Блю собрала цветы и встала.
– Они прекрасны, – проговорила она, испытывая непонятную неловкость. – Они для мадонны?
– Не совсем, – быстро отозвался он. – Я просто положил их сюда, чтобы залезть на дерево. – Он указал на огромный, раскидистый дуб, такой же старый, как церковь. Сердце Блю странно дернулось.
– Там кошка застряла?
– Да, откуда вы знаете?
– Не рыжая, случайно? – Невозможно, это не мог быть Фэнг. Она оставила его в гостинице, он спал. – Нет, черная с белым – котенок еще.
Блю беспомощно посмотрела на мужчину, зачарованная его выговором: Непослушные волосы трепал ветер, лицо огрубело от жизни на природе. Но он был красив, о таком красавце мечтает каждая девушка. «Истинный ирландец», – решила Блю. Ей повезло – темноволосый ирландец.

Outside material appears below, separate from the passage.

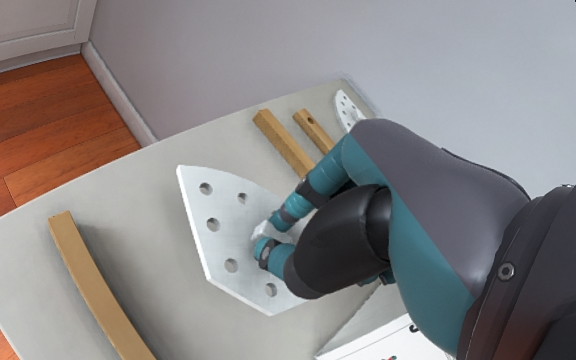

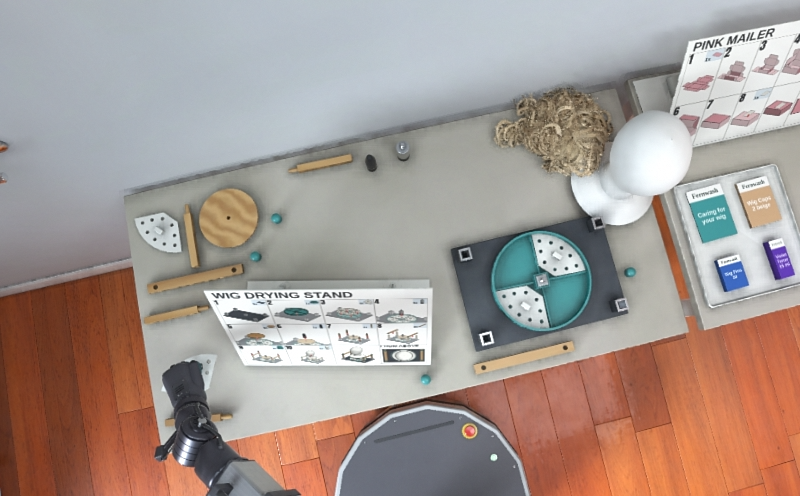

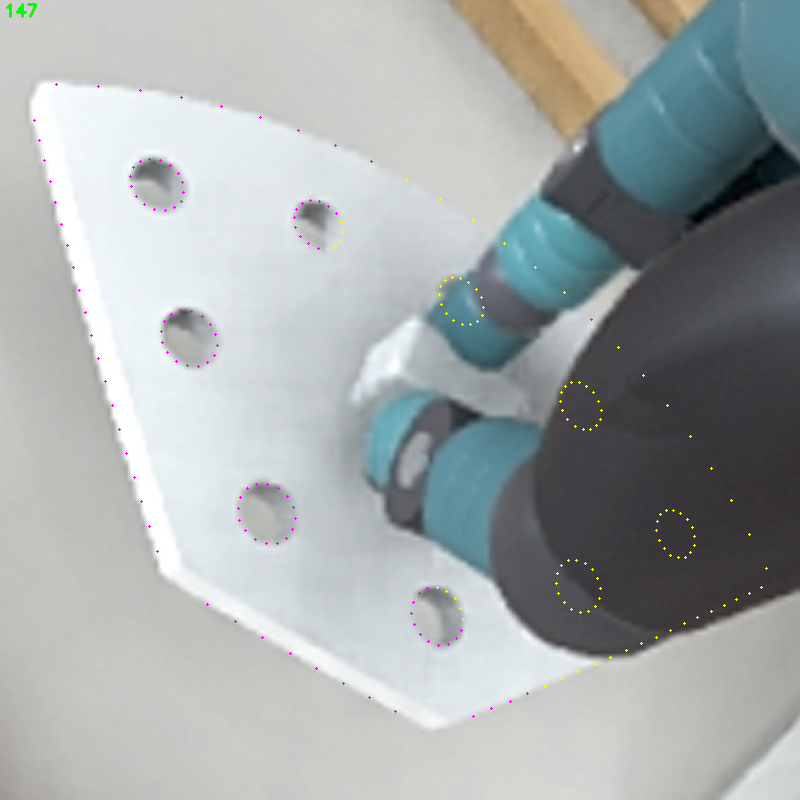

– Ваши цветы, – сказала она, протягивая ему букет. – Нет-нет, оставьте их себе, – попросил он. – Думаю, они сразу были предназначены для вас. Они очень идут.
– Идут?
– Да, к вашим глазам, мисс. Такие же голубые.
– Я… ну… спасибо.
Он, не отрываясь, смотрел на нее, удивляясь, зачем она обрывает лепестки у цветов. Смотрел так, словно хотел узнать получше или уже давно знал – знал ее беззащитность, которую она отчаянно пыталась скрыть от этого зеленоглазого незнакомца, лазающего по деревьям, чтобы спасти котят.

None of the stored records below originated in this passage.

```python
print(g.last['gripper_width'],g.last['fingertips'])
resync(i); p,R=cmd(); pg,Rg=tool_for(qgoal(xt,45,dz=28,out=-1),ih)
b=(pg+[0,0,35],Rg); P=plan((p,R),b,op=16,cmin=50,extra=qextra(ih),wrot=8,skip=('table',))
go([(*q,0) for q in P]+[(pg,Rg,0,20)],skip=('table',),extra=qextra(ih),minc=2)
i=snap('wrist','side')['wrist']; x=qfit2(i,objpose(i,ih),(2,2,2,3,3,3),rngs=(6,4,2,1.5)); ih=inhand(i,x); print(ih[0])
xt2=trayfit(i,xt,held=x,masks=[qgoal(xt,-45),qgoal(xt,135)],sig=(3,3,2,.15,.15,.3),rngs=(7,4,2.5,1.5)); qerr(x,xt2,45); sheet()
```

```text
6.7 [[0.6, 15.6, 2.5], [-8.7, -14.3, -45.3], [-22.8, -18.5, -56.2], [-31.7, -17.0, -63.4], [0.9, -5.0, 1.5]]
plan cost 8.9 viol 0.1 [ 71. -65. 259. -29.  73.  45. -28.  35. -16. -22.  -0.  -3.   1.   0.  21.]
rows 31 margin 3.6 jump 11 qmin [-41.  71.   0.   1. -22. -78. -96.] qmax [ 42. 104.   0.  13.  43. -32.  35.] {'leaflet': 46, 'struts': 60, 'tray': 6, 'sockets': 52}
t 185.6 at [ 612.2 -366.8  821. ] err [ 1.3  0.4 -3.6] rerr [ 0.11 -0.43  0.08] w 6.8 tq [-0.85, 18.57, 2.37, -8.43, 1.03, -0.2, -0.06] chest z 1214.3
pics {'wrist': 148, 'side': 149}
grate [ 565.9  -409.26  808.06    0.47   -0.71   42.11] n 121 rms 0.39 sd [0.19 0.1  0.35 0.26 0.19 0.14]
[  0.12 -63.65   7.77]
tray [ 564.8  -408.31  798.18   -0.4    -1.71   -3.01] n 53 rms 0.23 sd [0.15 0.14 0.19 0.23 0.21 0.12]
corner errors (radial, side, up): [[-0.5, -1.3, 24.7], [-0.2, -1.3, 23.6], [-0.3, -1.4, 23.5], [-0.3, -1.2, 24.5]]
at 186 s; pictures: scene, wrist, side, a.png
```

– Извините, я вмешиваюсь не в свое дело, – сказал он; – но у вас был такой грустный вид до того, когда вы увидели цветы.
– У меня? Грустный вид? – переспросила она, перебирая цветы дрожащими пальцами. – Незабудки прелестны, кажется, я уже говорила это. Они, наверное, предназначались кому-то другому, да? Наверное…
Он сунул руки в карманы плотных твидовых брюк – в разгар лета они выглядели странно, но удивительно шли ему.
– Никто не пострадает без них, а завтра утром я принесу еще, – сказал он ей. – Там, за церковью, похоронена моя бабушка. Она обожает незабудки, но спешить ей уже некуда. Я, часто прихожу сюда.
Блю мысленно отметила, что за церковью – кладбище. У него была бабушка, которая, любила незабудки, и он часто приходит сюда. Солнце, может, и скрыто за облаками, но святые явно улыбаются ей сегодня. Она опять встретила хорошего, порядочного человека.
– Вы напоминаете мне одного знакомого, – на конец произнесла она.
Когда она подняла на него глаза, он смотрел уже чуточку смелее, чем раньше.
– Вы любили его?
Вопрос застал ее врасплох. Ответ звучал у нее в голове.
Она с нежностью вспомнила, как однажды вот так же подняла букет цветов и ребенок, которому он принадлежал, настоял, чтобы она оставила их себе. Потрясенная его щедростью, она положила цветы к подножию Святой Екатерины и попросила у нее благословения.
– Нет, это был просто друг, – сказала она и грустно улыбнулась. – Хороший друг. Его звали Джесс.
Она поднесла цветы к лицу, почувствовала их мягкость, вдохнула аромат, но мысленным взором видела только зеленые глаза незнакомца. Джесс остался бы доволен, узнай он, какое благословение она собиралась просить сегодня.